The islands are justifiably known for their clarity of their light and the views were still amazing when we reached the cute village of Yumani and watched sunset. We managed to locate a room that both lacked curtains and faced east, so naturally we got to watch sunrise too. Cool as mustard, we held our ground in the morning when the locals attempted to fleece us over the return boat fare. Just as it was about to depart they ended by taking considerably less, as always swearing us to silence so as not to aggravate the other passengers who'd paid more ! From Copacabana it was just a short bus ride back into Peru, and towards the much-awaited Inca Trail to Macchu Picchu ...

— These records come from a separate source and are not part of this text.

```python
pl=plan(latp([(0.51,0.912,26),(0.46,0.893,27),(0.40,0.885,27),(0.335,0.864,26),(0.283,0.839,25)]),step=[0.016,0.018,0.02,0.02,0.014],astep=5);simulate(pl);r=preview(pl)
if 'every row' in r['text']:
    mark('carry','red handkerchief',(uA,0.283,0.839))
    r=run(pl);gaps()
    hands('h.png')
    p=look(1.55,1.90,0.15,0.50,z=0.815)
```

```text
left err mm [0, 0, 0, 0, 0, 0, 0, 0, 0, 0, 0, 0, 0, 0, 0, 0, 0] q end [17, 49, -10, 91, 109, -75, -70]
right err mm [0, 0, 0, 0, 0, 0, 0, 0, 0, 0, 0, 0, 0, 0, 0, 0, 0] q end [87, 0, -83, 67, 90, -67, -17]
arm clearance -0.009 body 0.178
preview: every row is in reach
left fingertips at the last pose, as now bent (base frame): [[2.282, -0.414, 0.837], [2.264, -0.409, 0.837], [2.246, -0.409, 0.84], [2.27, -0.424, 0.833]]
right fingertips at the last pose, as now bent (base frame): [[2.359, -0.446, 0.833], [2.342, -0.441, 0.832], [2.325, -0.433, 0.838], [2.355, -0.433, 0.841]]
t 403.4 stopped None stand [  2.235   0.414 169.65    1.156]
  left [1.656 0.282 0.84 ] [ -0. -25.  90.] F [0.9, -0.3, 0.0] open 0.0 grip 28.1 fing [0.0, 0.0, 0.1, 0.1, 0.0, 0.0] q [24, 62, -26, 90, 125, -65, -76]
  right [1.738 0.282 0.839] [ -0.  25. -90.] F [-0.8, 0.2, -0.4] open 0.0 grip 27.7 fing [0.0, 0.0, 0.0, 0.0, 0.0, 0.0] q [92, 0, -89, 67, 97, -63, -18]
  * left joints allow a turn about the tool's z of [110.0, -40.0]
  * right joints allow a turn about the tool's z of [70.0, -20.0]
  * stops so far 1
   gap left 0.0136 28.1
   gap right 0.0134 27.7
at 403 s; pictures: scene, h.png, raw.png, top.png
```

-- Anonymous, October 15, 2001

Answers

A Perfectly Presented Posting Per Peru!

-- Anonymous, October 15, 2001

Absolutely fascinating.
What a great trip - I'm deed jealous.

-- Anonymous, October 15, 2001

I`m hoping to get a bound copy of the `collective works` for Christmas! Great stuff.(:o)

-- Anonymous, October 16, 2001

Ya know, that's not a bad idea Galaxy. All these adventures would make a great book. Or at least a serialization in a magazine!

-- Anonymous, October 16, 2001

B%gga me that's long ! Obviously by someone with too much spare time on his hands

;O))

-- Anonymous, October 16, 2001



I don't believe these events actually happened. Nobody could have enough time to do it all AND type out the emails.

-- Anonymous, October 17, 2001

Spot on Nick, Loony is holed up in a bed sit with a Frommers, a Lonley Planet and a Rough Guide. He still tells Breda he is off to work and sits day after day in front of the keyboard.

And you know what they say will eventually happen if a monkey sits long enough in front of a keyboard.

-- Anonymous, October 17, 2001


I dunno gus, what do they say ? He starts to spank himself or something ... ??

Cynics, the lot of you !! Why can't you believe someone can be so talented, yet (still) out of work ?!

;O))

-- Anonymous, October 17, 2001


Nah I thought it was he will try to eat it!